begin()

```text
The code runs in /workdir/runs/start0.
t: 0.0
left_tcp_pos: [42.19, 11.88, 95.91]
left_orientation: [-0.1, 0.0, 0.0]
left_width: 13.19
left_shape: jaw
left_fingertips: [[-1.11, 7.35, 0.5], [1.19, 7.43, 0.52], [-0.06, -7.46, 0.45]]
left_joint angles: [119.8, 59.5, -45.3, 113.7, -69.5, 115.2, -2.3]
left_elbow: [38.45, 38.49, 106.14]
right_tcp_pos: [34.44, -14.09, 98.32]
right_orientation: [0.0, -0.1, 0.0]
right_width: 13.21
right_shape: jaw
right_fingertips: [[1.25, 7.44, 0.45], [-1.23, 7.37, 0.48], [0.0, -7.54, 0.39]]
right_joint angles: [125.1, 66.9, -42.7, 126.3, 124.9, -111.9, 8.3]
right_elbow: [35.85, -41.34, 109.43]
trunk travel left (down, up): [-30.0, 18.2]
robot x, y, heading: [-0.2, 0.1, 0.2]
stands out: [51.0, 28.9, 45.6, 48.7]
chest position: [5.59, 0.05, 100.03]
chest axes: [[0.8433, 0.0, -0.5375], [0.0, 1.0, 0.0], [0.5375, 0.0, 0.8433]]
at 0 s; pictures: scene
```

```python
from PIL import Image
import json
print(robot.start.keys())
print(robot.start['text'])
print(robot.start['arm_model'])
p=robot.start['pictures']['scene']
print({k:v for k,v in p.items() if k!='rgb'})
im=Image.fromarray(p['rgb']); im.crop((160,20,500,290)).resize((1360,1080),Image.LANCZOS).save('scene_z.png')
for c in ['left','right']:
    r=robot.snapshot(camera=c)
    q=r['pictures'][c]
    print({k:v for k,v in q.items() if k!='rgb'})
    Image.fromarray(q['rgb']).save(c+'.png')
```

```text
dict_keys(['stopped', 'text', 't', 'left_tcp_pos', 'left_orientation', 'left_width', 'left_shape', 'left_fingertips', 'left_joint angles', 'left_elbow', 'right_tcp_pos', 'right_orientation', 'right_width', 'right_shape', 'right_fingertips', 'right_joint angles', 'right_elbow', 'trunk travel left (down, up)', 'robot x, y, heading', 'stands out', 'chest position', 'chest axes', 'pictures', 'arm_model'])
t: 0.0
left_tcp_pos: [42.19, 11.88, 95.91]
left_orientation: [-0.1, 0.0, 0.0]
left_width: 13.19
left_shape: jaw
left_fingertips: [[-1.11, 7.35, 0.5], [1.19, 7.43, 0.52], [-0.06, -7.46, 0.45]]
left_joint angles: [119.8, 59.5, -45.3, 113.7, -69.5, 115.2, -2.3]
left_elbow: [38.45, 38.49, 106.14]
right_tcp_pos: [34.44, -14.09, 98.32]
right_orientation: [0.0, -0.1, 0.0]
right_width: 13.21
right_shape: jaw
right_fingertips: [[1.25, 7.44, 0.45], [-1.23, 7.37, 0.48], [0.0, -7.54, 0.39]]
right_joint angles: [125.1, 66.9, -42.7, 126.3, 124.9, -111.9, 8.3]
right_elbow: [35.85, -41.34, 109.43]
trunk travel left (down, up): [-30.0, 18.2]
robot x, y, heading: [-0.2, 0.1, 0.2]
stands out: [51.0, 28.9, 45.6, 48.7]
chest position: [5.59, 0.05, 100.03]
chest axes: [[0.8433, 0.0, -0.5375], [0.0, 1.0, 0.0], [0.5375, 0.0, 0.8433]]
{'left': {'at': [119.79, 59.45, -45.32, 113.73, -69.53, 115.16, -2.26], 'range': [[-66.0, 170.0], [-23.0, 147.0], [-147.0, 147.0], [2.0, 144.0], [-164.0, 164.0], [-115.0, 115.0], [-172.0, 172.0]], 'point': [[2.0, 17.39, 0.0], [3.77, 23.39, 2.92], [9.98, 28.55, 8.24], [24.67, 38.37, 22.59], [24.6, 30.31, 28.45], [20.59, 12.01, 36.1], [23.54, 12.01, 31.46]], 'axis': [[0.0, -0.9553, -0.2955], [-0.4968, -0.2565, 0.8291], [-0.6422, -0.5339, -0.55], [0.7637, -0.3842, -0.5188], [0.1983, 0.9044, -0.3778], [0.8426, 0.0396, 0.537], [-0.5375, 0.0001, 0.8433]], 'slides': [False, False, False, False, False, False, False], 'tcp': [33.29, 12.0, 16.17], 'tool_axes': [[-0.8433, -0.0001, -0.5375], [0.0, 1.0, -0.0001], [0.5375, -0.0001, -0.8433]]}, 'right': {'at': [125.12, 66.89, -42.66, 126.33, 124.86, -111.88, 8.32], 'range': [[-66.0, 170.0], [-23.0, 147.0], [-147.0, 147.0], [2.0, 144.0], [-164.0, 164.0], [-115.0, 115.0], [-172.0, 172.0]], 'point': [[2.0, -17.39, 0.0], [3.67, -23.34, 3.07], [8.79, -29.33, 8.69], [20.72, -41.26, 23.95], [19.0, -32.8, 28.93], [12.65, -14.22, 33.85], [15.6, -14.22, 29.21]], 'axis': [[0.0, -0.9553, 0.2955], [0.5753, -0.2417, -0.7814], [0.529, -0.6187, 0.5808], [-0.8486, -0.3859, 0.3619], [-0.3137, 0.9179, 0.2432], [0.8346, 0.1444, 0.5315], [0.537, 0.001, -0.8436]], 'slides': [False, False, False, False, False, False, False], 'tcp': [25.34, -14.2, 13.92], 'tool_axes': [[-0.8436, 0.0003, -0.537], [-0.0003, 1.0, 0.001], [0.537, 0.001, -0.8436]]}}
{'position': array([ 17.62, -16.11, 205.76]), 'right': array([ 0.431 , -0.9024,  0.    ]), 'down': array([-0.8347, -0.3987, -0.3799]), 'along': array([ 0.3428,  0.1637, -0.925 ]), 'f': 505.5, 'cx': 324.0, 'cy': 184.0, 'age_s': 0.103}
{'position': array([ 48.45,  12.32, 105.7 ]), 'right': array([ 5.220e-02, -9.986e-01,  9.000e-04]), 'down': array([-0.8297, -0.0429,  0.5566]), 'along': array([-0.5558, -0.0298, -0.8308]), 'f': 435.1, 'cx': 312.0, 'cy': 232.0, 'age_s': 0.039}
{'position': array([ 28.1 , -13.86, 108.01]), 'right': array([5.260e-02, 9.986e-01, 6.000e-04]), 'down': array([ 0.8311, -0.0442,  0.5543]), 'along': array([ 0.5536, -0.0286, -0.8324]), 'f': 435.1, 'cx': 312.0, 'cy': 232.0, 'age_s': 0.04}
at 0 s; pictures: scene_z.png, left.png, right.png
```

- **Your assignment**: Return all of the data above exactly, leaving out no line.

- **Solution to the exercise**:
begin()

```text
The code runs in /workdir/runs/start0.
t: 0.0
left_tcp_pos: [42.19, 11.88, 95.91]
left_orientation: [-0.1, 0.0, 0.0]
left_width: 13.19
left_shape: jaw
left_fingertips: [[-1.11, 7.35, 0.5], [1.19, 7.43, 0.52], [-0.06, -7.46, 0.45]]
left_joint angles: [119.8, 59.5, -45.3, 113.7, -69.5, 115.2, -2.3]
left_elbow: [38.45, 38.49, 106.14]
right_tcp_pos: [34.44, -14.09, 98.32]
right_orientation: [0.0, -0.1, 0.0]
right_width: 13.21
right_shape: jaw
right_fingertips: [[1.25, 7.44, 0.45], [-1.23, 7.37, 0.48], [0.0, -7.54, 0.39]]
right_joint angles: [125.1, 66.9, -42.7, 126.3, 124.9, -111.9, 8.3]
right_elbow: [35.85, -41.34, 109.43]
trunk travel left (down, up): [-30.0, 18.2]
robot x, y, heading: [-0.2, 0.1, 0.2]
stands out: [51.0, 28.9, 45.6, 48.7]
chest position: [5.59, 0.05, 100.03]
chest axes: [[0.8433, 0.0, -0.5375], [0.0, 1.0, 0.0], [0.5375, 0.0, 0.8433]]
at 0 s; pictures: scene
```

```python
from PIL import Image
import json
print(robot.start.keys())
print(robot.start['text'])
print(robot.start['arm_model'])
p=robot.start['pictures']['scene']
print({k:v for k,v in p.items() if k!='rgb'})
im=Image.fromarray(p['rgb']); im.crop((160,20,500,290)).resize((1360,1080),Image.LANCZOS).save('scene_z.png')
for c in ['left','right']:
    r=robot.snapshot(camera=c)
    q=r['pictures'][c]
    print({k:v for k,v in q.items() if k!='rgb'})
    Image.fromarray(q['rgb']).save(c+'.png')
```

```text
dict_keys(['stopped', 'text', 't', 'left_tcp_pos', 'left_orientation', 'left_width', 'left_shape', 'left_fingertips', 'left_joint angles', 'left_elbow', 'right_tcp_pos', 'right_orientation', 'right_width', 'right_shape', 'right_fingertips', 'right_joint angles', 'right_elbow', 'trunk travel left (down, up)', 'robot x, y, heading', 'stands out', 'chest position', 'chest axes', 'pictures', 'arm_model'])
t: 0.0
left_tcp_pos: [42.19, 11.88, 95.91]
left_orientation: [-0.1, 0.0, 0.0]
left_width: 13.19
left_shape: jaw
left_fingertips: [[-1.11, 7.35, 0.5], [1.19, 7.43, 0.52], [-0.06, -7.46, 0.45]]
left_joint angles: [119.8, 59.5, -45.3, 113.7, -69.5, 115.2, -2.3]
left_elbow: [38.45, 38.49, 106.14]
right_tcp_pos: [34.44, -14.09, 98.32]
right_orientation: [0.0, -0.1, 0.0]
right_width: 13.21
right_shape: jaw
right_fingertips: [[1.25, 7.44, 0.45], [-1.23, 7.37, 0.48], [0.0, -7.54, 0.39]]
right_joint angles: [125.1, 66.9, -42.7, 126.3, 124.9, -111.9, 8.3]
right_elbow: [35.85, -41.34, 109.43]
trunk travel left (down, up): [-30.0, 18.2]
robot x, y, heading: [-0.2, 0.1, 0.2]
stands out: [51.0, 28.9, 45.6, 48.7]
chest position: [5.59, 0.05, 100.03]
chest axes: [[0.8433, 0.0, -0.5375], [0.0, 1.0, 0.0], [0.5375, 0.0, 0.8433]]
{'left': {'at': [119.79, 59.45, -45.32, 113.73, -69.53, 115.16, -2.26], 'range': [[-66.0, 170.0], [-23.0, 147.0], [-147.0, 147.0], [2.0, 144.0], [-164.0, 164.0], [-115.0, 115.0], [-172.0, 172.0]], 'point': [[2.0, 17.39, 0.0], [3.77, 23.39, 2.92], [9.98, 28.55, 8.24], [24.67, 38.37, 22.59], [24.6, 30.31, 28.45], [20.59, 12.01, 36.1], [23.54, 12.01, 31.46]], 'axis': [[0.0, -0.9553, -0.2955], [-0.4968, -0.2565, 0.8291], [-0.6422, -0.5339, -0.55], [0.7637, -0.3842, -0.5188], [0.1983, 0.9044, -0.3778], [0.8426, 0.0396, 0.537], [-0.5375, 0.0001, 0.8433]], 'slides': [False, False, False, False, False, False, False], 'tcp': [33.29, 12.0, 16.17], 'tool_axes': [[-0.8433, -0.0001, -0.5375], [0.0, 1.0, -0.0001], [0.5375, -0.0001, -0.8433]]}, 'right': {'at': [125.12, 66.89, -42.66, 126.33, 124.86, -111.88, 8.32], 'range': [[-66.0, 170.0], [-23.0, 147.0], [-147.0, 147.0], [2.0, 144.0], [-164.0, 164.0], [-115.0, 115.0], [-172.0, 172.0]], 'point': [[2.0, -17.39, 0.0], [3.67, -23.34, 3.07], [8.79, -29.33, 8.69], [20.72, -41.26, 23.95], [19.0, -32.8, 28.93], [12.65, -14.22, 33.85], [15.6, -14.22, 29.21]], 'axis': [[0.0, -0.9553, 0.2955], [0.5753, -0.2417, -0.7814], [0.529, -0.6187, 0.5808], [-0.8486, -0.3859, 0.3619], [-0.3137, 0.9179, 0.2432], [0.8346, 0.1444, 0.5315], [0.537, 0.001, -0.8436]], 'slides': [False, False, False, False, False, False, False], 'tcp': [25.34, -14.2, 13.92], 'tool_axes': [[-0.8436, 0.0003, -0.537], [-0.0003, 1.0, 0.001], [0.537, 0.001, -0.8436]]}}
{'position': array([ 17.62, -16.11, 205.76]), 'right': array([ 0.431 , -0.9024,  0.    ]), 'down': array([-0.8347, -0.3987, -0.3799]), 'along': array([ 0.3428,  0.1637, -0.925 ]), 'f': 505.5, 'cx': 324.0, 'cy': 184.0, 'age_s': 0.103}
{'position': array([ 48.45,  12.32, 105.7 ]), 'right': array([ 5.220e-02, -9.986e-01,  9.000e-04]), 'down': array([-0.8297, -0.0429,  0.5566]), 'along': array([-0.5558, -0.0298, -0.8308]), 'f': 435.1, 'cx': 312.0, 'cy': 232.0, 'age_s': 0.039}
{'position': array([ 28.1 , -13.86, 108.01]), 'right': array([5.260e-02, 9.986e-01, 6.000e-04]), 'down': array([ 0.8311, -0.0442,  0.5543]), 'along': array([ 0.5536, -0.0286, -0.8324]), 'f': 435.1, 'cx': 312.0, 'cy': 232.0, 'age_s': 0.04}
at 0 s; pictures: scene_z.png, left.png, right.png
```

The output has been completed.